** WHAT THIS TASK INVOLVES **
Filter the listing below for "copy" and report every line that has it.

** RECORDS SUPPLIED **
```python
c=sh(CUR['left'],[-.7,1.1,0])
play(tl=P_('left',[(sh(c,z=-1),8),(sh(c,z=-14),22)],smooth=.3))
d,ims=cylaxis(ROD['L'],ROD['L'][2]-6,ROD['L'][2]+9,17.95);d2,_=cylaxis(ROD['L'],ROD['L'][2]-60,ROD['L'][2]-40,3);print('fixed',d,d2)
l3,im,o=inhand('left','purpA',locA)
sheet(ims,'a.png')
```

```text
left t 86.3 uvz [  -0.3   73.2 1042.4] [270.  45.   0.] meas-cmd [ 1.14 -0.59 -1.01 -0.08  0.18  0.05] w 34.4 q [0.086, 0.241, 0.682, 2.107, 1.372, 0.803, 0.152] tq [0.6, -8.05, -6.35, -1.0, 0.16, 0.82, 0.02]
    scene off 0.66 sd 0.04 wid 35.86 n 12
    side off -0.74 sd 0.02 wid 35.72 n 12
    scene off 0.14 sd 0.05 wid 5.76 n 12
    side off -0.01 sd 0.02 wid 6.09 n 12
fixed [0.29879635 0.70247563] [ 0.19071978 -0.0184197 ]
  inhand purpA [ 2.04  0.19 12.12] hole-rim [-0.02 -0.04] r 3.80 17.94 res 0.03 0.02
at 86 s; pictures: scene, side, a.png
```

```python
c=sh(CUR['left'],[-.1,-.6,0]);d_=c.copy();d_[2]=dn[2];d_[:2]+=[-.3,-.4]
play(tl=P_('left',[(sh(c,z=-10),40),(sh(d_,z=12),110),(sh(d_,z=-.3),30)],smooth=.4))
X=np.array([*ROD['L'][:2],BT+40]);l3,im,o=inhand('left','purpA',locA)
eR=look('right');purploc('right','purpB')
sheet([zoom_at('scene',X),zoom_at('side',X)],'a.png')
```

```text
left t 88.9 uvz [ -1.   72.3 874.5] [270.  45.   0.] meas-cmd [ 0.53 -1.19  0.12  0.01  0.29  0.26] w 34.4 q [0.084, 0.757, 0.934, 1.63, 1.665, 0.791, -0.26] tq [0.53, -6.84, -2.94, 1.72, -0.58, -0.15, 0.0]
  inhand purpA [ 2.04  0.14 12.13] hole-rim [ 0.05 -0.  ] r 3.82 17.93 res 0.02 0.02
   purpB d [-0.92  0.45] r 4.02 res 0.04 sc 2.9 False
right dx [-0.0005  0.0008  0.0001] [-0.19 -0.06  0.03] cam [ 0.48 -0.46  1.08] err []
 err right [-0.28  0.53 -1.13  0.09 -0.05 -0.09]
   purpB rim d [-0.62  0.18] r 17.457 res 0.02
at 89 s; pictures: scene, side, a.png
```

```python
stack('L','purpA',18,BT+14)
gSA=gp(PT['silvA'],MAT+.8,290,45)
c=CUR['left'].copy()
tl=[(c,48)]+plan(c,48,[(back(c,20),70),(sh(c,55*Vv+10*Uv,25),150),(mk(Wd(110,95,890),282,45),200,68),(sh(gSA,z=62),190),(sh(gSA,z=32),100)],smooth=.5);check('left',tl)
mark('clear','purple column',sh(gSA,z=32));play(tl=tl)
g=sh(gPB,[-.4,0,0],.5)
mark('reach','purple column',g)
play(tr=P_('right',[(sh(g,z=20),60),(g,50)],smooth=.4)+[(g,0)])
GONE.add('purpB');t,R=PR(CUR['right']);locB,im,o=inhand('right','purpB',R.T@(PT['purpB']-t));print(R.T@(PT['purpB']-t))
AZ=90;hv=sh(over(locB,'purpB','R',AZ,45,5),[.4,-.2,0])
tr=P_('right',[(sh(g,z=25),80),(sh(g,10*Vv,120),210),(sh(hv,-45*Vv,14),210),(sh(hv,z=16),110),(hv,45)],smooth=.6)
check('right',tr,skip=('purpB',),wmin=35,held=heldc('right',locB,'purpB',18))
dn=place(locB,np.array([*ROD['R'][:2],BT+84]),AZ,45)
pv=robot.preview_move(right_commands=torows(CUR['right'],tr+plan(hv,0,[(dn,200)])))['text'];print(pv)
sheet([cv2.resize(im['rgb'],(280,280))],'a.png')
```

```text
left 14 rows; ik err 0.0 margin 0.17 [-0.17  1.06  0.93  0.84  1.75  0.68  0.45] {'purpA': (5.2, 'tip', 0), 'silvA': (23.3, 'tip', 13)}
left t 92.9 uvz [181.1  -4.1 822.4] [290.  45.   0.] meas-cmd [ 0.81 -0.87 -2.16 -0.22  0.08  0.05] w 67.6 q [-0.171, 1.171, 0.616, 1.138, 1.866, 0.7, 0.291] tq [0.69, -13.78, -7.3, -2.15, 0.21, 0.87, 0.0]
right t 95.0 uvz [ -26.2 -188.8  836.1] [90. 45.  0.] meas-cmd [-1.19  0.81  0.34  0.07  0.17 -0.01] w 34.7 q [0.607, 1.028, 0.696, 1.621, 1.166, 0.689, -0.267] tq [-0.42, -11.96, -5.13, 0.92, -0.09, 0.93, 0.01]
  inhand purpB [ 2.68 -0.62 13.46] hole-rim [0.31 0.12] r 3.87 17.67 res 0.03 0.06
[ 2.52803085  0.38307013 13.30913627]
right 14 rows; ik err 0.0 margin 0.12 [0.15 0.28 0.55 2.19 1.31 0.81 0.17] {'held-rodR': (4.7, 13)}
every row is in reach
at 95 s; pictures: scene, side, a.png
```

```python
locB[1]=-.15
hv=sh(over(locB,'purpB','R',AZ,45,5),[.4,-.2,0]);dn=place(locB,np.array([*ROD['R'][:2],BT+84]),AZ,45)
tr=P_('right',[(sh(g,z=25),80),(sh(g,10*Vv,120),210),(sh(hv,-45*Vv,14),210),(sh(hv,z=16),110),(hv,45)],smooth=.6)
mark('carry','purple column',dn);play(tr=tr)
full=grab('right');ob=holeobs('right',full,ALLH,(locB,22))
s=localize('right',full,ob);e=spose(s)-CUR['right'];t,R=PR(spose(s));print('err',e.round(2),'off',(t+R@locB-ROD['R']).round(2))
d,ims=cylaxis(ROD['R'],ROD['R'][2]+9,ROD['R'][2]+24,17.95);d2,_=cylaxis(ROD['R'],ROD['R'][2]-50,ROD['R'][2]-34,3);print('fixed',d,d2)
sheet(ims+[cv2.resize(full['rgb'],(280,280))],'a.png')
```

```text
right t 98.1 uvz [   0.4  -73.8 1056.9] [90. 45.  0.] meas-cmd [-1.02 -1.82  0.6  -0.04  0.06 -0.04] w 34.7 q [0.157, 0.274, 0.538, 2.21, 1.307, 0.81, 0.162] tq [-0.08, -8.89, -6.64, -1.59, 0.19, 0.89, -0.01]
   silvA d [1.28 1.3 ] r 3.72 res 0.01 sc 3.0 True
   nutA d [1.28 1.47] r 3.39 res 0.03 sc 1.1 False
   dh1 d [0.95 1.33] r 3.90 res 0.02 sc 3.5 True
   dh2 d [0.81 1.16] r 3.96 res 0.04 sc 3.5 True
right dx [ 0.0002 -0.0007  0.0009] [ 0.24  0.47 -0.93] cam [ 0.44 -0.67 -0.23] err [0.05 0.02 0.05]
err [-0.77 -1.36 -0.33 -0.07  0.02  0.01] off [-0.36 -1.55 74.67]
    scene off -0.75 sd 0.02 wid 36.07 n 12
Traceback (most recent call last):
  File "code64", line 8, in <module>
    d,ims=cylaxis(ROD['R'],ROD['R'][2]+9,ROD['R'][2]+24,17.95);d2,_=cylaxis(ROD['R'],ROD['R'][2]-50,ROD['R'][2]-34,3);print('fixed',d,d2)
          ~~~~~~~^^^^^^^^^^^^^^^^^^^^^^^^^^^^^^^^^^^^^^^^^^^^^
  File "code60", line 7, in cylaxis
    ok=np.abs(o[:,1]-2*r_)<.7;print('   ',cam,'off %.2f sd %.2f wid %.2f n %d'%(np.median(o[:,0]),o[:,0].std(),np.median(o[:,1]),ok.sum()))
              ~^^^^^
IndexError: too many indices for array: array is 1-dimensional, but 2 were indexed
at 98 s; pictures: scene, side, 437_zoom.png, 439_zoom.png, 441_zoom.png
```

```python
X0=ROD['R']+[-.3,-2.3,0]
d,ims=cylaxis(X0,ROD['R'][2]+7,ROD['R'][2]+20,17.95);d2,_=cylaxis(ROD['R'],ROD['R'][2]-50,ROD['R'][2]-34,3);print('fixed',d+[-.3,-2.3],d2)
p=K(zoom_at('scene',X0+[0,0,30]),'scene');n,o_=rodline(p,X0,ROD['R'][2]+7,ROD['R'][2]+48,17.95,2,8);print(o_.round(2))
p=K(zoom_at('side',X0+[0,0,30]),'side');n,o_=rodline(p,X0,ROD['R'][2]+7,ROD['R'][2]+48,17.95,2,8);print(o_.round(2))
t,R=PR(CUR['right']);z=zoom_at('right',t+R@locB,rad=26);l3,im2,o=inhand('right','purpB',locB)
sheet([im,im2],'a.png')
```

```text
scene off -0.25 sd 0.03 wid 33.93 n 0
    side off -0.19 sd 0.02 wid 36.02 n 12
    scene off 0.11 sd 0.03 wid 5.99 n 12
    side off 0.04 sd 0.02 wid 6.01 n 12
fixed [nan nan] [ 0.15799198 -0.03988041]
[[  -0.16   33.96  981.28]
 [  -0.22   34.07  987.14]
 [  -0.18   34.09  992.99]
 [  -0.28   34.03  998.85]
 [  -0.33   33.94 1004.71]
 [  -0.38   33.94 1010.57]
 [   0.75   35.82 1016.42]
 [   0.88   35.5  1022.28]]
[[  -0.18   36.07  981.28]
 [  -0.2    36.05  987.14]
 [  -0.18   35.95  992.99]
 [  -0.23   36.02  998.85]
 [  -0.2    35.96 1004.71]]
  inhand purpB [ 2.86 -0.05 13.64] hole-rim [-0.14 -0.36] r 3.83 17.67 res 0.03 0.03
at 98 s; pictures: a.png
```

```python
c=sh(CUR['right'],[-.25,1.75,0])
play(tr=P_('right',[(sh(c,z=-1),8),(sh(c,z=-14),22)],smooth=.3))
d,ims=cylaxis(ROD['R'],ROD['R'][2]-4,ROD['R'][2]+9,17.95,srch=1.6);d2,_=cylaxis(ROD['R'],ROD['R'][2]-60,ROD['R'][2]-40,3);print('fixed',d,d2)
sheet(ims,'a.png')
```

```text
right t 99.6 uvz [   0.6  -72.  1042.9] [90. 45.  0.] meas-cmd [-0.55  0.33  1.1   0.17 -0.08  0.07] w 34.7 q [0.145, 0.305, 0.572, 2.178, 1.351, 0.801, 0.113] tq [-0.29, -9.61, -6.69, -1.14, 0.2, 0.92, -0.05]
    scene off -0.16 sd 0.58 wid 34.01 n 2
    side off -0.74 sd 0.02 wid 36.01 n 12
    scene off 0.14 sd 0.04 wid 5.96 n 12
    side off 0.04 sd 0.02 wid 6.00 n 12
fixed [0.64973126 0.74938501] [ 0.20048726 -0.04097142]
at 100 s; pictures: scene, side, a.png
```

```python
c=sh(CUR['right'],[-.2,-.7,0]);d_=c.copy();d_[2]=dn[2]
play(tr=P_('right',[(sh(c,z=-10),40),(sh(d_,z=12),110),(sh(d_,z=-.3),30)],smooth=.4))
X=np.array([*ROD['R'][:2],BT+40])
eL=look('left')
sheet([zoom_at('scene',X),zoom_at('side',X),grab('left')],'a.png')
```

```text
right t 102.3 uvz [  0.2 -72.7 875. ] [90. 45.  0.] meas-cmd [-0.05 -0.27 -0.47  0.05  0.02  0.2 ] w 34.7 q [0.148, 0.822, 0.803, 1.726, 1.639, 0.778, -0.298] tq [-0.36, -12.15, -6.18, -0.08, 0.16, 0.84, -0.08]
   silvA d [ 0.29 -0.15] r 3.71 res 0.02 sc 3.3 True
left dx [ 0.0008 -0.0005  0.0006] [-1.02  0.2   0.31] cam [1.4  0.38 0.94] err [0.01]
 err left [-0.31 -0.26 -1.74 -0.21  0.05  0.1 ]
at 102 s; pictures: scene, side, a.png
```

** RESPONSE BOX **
c=sh(CUR['left'],[-.1,-.6,0]);d_=c.copy();d_[2]=dn[2];d_[:2]+=[-.3,-.4]
c=CUR['left'].copy()
c=sh(CUR['right'],[-.2,-.7,0]);d_=c.copy();d_[2]=dn[2]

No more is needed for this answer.